Franchement, c'est le genre de mécanisme qui surprend même les clients les plus aguerris, tant il reste absent des brochures glissées lors de l'ouverture de compte. Personne ne prend le temps d'expliquer que retirer ses propres économies peut nécessiter une facture, un compromis de vente ou un devis, comme s'il fallait justifier chaque euro déjà imposé, déjà tracé, déjà à soi.
Le montant de 10 000 € constitue un cap symbolique supplémentaire. Les organismes bancaires doivent signaler à la cellule Tracfin tout retrait ou versement d'espèces dont le montant cumulé dépasse 10 000 € sur un même mois calendaire. Ce signalement systématique, appelé communication systématique d'information, ne signifie absolument pas que vous êtes suspecté de quoi que ce soit. Il s'agit d'une simple obligation statistique, distincte de la déclaration de soupçon qui, elle, cible des opérations réellement atypiques.
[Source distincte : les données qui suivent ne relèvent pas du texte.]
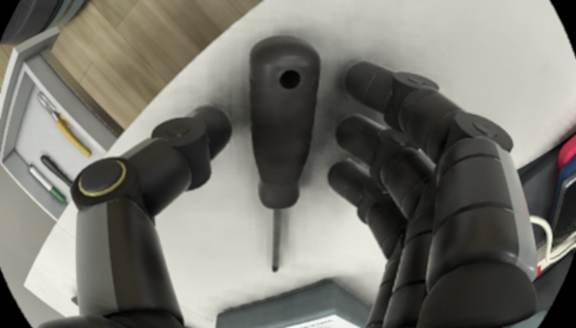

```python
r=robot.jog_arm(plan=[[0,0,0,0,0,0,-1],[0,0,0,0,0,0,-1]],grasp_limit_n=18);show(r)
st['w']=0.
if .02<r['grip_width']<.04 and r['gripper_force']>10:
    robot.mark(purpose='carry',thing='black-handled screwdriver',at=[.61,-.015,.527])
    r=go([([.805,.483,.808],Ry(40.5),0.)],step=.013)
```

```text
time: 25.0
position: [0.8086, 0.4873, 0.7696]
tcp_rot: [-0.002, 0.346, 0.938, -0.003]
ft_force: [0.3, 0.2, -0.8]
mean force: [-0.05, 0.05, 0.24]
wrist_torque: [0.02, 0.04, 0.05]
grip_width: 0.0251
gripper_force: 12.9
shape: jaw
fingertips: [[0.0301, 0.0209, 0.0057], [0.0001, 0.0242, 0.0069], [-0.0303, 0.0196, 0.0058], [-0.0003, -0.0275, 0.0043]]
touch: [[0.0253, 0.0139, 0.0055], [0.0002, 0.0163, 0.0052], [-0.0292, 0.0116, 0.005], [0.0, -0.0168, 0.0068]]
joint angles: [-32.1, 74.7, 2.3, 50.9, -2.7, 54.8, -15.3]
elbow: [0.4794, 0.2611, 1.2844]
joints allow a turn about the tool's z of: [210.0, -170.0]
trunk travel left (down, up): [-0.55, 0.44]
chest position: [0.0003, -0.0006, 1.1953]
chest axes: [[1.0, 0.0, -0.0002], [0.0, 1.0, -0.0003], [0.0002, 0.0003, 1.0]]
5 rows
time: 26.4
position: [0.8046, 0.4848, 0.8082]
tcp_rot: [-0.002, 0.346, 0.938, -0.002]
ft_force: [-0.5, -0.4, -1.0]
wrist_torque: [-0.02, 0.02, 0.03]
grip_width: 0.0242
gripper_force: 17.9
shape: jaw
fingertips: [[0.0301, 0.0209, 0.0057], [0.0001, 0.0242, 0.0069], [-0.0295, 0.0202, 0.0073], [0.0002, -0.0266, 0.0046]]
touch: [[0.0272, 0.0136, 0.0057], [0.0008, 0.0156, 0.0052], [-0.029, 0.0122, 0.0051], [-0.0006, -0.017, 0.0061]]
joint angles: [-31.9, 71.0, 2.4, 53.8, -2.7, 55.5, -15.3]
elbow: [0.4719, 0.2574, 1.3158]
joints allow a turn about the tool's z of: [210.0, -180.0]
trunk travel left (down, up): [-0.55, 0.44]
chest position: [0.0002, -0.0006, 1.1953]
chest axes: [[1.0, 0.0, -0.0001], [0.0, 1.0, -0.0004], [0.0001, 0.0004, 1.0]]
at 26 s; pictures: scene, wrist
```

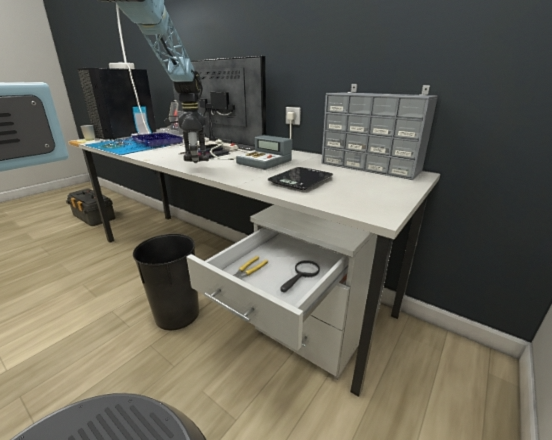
Le silence absolu, la règle la plus déroutante
Voici ce qui échappe presque toujours au grand public : si votre banque a des doutes sérieux et transmet une déclaration de soupçon à Tracfin, elle n'a strictement pas le droit de vous en informer. Elle n'a pas le droit de révéler au client l'existence d'un soupçon ni d'une déclaration éventuelle à Tracfin, ce secret professionnel étant absolu. Une contre-intuition presque vertigineuse : votre conseiller peut vous sourire poliment en vous demandant "juste un petit justificatif" tout en sachant pertinemment qu'une procédure est enclenchée en coulisses, sans jamais pouvoir vous le dire.
Ce mutisme obligatoire nourrit forcément une forme de malaise diffus chez le client honnête, celui qui n'a strictement rien à cacher mais qui sent le regard suspicieux planer sur une opération pourtant banale. Un achat de voiture d'occasion, un cadeau de mariage, une rénovation payée en liquide à un artisan : autant de motifs parfaitement légitimes qui peuvent malgré tout déclencher des questions.
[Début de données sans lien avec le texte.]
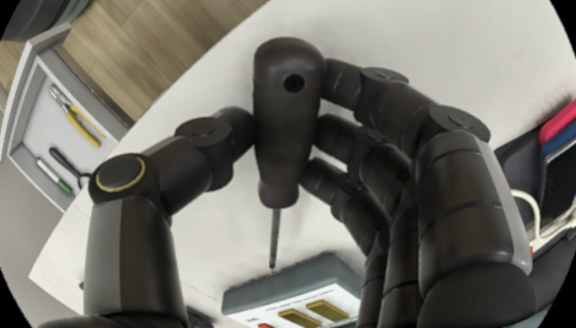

Comment éviter la mauvaise surprise au guichet
La parade la plus efficace reste l'anticipation. Pour faire un retrait en liquide important au guichet de sa banque, il faut prévenir son banquier 48 heures au moins à l'avance, ce délai permettant à l'agence de commander physiquement les billets, souvent absents du coffre local pour des raisons de sécurité. Préparer en amont une facture, un compromis de vente ou un simple mot expliquant l'usage prévu des fonds évite bien des allers-retours frustrants.
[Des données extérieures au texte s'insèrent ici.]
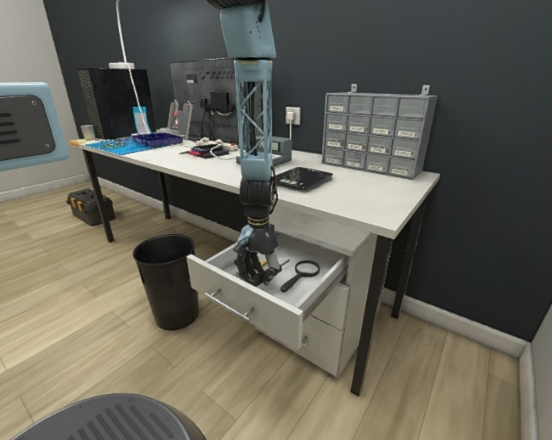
Le refus arbitraire, lui, n'a rien de légal. La banque ne peut pas s'opposer indéfiniment à la restitution de vos fonds sans motif recevable ; en cas de blocage persistant et injustifié, le recours au médiateur bancaire reste gratuit et souvent efficace pour débloquer la situation. Un détail à connaître avant de se présenter, liasse de justificatifs sous le bras, devant un guichet qui n'attendait peut-être qu'une simple explication écrite.